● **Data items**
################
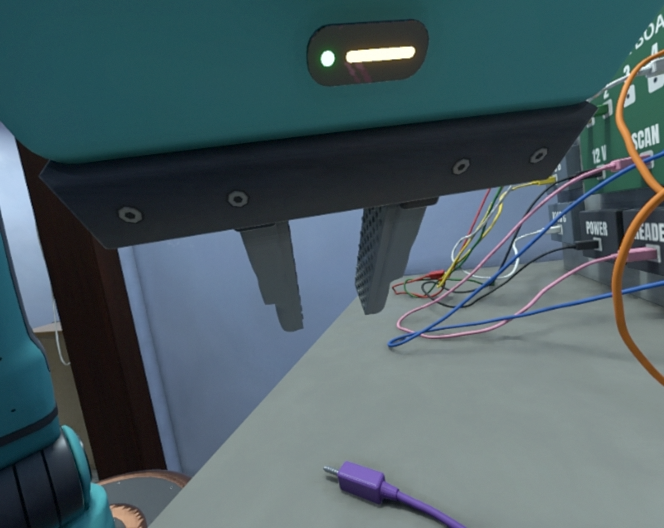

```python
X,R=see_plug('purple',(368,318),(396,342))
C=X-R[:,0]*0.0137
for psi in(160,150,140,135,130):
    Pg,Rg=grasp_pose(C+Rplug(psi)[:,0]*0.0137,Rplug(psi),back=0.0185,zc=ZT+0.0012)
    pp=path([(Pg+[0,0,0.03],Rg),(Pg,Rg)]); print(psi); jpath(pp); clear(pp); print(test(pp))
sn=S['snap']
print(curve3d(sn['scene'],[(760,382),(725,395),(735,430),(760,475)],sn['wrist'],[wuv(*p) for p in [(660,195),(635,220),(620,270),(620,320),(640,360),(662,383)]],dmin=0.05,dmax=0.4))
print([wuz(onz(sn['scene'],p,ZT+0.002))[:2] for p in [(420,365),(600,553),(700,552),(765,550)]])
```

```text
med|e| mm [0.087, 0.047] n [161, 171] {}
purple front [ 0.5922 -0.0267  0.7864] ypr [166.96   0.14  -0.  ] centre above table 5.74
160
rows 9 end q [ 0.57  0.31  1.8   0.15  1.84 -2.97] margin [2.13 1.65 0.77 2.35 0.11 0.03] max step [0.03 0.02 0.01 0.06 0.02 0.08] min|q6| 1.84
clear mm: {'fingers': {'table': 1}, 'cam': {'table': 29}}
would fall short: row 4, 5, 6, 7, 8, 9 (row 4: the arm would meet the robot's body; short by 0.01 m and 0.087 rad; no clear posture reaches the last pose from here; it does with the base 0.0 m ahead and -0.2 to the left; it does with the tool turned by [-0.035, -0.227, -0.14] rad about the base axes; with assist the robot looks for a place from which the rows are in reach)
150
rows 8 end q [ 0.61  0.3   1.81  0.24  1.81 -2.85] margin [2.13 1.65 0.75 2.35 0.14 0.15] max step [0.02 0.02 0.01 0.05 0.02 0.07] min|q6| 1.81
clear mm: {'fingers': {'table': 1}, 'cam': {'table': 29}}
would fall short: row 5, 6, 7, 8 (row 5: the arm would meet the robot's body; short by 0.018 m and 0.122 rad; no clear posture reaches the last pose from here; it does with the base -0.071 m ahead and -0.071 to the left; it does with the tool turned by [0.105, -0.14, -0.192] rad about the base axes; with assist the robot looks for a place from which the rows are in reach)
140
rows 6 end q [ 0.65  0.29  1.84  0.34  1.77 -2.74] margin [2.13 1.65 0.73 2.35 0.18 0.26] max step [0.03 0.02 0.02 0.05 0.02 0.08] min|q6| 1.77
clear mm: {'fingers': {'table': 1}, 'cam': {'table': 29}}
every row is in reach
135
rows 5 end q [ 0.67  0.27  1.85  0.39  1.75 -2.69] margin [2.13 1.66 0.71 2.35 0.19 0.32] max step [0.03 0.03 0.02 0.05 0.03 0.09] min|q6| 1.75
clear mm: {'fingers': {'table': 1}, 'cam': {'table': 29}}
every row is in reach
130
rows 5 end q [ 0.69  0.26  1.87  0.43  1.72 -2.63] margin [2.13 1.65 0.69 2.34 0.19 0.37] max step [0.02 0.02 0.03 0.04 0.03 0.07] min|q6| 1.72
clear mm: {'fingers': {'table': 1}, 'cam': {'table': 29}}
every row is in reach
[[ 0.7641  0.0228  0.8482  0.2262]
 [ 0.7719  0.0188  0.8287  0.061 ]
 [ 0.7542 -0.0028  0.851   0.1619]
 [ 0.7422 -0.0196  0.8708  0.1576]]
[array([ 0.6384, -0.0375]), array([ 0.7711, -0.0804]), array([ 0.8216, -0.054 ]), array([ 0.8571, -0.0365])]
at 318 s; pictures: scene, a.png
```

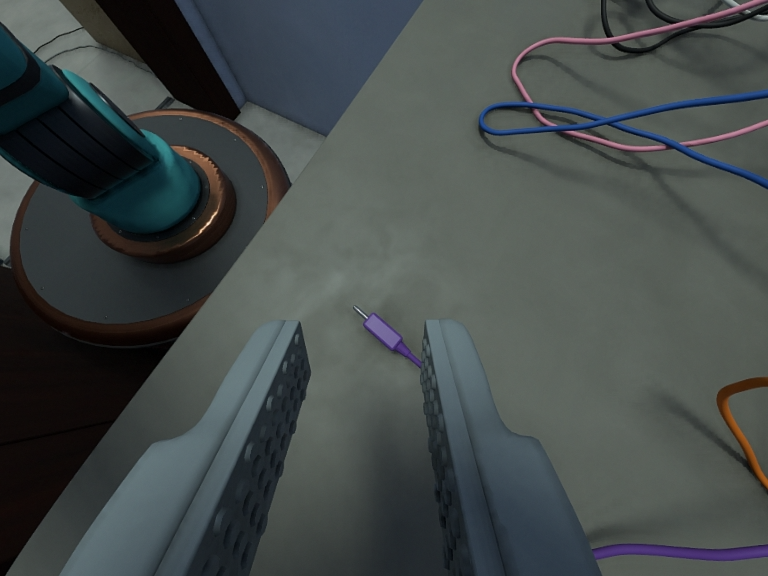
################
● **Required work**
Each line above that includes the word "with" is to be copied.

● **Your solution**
would fall short: row 4, 5, 6, 7, 8, 9 (row 4: the arm would meet the robot's body; short by 0.01 m and 0.087 rad; no clear posture reaches the last pose from here; it does with the base 0.0 m ahead and -0.2 to the left; it does with the tool turned by [-0.035, -0.227, -0.14] rad about the base axes; with assist the robot looks for a place from which the rows are in reach)
would fall short: row 5, 6, 7, 8 (row 5: the arm would meet the robot's body; short by 0.018 m and 0.122 rad; no clear posture reaches the last pose from here; it does with the base -0.071 m ahead and -0.071 to the left; it does with the tool turned by [0.105, -0.14, -0.192] rad about the base axes; with assist the robot looks for a place from which the rows are in reach)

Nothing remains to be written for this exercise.